The apartment was relatively tidy, all things considered, and Remy didn’t see anything that set off any alarm bells. Silently, he walked toward the living area, focusing on a tiny desk against the wall and the laptop that was resting there.

“Well, since you’re not being all that forthcoming, let me start,” Francis said. He was in front of the refrigerator, examining some notes held in place by magnets.

“Neal Moreland is doing some work for my employer.”

Remy quickly turned his gaze to his friend.

“A limousine driver from Providence, Rhode Island, is working for Lucifer Morningstar?”

Francis glanced at Remy, then back to the fridge.

“I never said who my employer was.” There was a hint of coldness in his tone.

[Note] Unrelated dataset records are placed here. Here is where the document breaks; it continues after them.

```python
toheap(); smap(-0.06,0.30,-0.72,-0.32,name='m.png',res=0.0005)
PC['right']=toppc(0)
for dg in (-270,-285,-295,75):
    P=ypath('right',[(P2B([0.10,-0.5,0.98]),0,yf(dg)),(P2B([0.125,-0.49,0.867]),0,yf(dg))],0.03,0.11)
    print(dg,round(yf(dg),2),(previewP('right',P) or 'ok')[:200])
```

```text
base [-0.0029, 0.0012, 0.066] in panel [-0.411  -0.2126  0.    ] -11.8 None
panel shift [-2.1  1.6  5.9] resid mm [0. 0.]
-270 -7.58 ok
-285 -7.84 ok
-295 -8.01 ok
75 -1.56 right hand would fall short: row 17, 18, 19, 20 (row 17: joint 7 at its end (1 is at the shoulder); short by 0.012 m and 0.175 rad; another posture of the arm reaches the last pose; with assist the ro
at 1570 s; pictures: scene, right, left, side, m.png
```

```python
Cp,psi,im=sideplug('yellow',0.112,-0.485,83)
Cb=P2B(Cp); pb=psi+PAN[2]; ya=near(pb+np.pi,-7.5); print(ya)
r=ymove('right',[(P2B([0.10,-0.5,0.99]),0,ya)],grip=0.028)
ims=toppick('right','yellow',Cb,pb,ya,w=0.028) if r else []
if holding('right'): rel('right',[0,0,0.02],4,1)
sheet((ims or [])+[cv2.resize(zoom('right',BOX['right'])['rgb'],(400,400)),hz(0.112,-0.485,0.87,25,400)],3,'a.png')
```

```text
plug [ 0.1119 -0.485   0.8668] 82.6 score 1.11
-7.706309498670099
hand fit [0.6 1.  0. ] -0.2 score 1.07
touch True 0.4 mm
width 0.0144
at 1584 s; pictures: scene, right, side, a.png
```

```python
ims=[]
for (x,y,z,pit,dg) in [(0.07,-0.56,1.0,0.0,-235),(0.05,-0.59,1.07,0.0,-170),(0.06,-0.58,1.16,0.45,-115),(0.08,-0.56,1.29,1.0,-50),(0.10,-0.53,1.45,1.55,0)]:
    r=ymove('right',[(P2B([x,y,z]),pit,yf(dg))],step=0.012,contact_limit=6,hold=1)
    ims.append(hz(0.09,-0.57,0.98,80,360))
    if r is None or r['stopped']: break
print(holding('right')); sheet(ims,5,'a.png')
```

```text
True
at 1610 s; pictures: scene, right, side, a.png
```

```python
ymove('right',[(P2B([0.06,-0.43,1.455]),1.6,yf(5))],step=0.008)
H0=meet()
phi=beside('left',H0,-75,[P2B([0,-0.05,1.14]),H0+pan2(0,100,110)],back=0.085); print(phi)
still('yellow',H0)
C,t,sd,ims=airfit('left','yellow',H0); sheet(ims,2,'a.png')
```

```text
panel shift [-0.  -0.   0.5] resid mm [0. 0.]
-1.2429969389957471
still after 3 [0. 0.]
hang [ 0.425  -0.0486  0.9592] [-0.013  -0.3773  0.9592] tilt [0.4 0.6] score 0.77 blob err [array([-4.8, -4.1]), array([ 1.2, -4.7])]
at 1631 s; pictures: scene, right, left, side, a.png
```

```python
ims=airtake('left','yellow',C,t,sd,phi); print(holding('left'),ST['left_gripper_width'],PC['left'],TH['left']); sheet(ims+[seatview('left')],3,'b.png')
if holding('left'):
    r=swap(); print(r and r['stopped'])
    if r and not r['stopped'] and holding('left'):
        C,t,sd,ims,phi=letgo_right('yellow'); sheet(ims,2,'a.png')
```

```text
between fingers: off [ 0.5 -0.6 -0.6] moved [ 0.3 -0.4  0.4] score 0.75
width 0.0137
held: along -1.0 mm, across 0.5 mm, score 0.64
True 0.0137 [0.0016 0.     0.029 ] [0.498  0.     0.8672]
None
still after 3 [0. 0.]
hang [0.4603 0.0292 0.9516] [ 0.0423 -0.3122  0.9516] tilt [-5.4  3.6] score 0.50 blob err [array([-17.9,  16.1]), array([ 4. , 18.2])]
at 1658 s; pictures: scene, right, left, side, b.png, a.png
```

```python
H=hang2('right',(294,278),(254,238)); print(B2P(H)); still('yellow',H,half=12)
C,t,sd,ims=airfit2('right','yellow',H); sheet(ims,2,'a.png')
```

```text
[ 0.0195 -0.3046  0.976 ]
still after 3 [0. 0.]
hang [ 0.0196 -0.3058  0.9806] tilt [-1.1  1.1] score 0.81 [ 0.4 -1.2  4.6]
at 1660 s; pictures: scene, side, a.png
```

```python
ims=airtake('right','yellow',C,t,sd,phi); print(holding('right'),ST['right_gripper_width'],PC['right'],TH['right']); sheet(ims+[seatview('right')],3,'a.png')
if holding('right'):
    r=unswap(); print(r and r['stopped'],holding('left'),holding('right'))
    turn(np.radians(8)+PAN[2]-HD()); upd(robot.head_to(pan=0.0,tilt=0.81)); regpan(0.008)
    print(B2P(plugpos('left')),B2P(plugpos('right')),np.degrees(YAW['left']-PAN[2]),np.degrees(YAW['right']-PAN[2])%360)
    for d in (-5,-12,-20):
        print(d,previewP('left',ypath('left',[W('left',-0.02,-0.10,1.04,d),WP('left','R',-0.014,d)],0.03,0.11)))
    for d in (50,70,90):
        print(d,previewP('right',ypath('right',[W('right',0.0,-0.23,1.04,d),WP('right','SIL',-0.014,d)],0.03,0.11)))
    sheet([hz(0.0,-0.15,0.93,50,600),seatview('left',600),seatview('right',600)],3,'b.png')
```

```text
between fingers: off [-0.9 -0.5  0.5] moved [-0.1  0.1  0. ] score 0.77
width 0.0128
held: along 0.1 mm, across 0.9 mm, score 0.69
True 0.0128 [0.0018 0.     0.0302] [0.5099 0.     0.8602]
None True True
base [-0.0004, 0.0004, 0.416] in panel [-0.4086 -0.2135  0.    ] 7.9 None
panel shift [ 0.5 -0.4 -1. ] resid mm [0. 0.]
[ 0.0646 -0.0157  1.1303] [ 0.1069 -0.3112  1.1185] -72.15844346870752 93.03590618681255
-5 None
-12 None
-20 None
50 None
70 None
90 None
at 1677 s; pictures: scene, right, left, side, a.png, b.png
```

“Cut the shit, Francis. I know,” Remy said. He was poking around the desk, careful to not mess anything up.

“How?”

“People usually don’t come back in one piece when the Hell dimension they’re trapped in is completely reconfigured by the most powerful fallen angel to exist. In fact, they usually don’t come back at all.”

“I’m lucky like that,” Francis said. He was now looking through the fridge, and was about to drink from a carton of orange juice.

“And you have the pistol,” Remy told him, remembering the case he’d taken not long after Madeline’s death that involved the Pitiless weapons. One of the Pitiless had been a Colt Peacemaker, a weapon that never missed its target.

A weapon that had been forged from the power of the Morningstar. A weapon that Francis now held in his possession.

Francis wiped his chin of orange juice, and carefully placed the carton back on the shelf in the fridge. “I know how you are about this shit which is why I kept it to myself,” he said as he joined Remy in the living room.

Remy didn’t care for secrets, no matter how badly they were kept, especially when they had something to do with an opposing force of Heaven.

“So, does this make us mortal enemies or something?” Francis asked.

“All depends on whether what you’re doing here has anything to do with starting a war.”

Francis stepped back, and made a face. “You’ve lost me.”

Remy stared at him, attempting to read his friend.

“Seriously.” Francis put up his hands in mock surrender. “I haven’t a fucking clue what you’re talking about. This face wouldn’t lie,” he added.

No matter what else happened between them, Remy trusted Francis not to lie to him, and if he said he didn’t know anything about a plan to start the war machine rolling, he believed him.

“Why don’t you start by telling me what Neal was doing for your boss? Then I’ll see if I can fill in the blanks from there.”

“I’m only agreeing to this because you’re my friend, and I hated to keep that shit about my employer secret,” Francis said.

Remy couldn’t help but think of the secret he had yet to share with Francis: his involvement with the woman with whom Francis had at one time been obsessed.

But there was a time and a place for everything, and this was neither for that.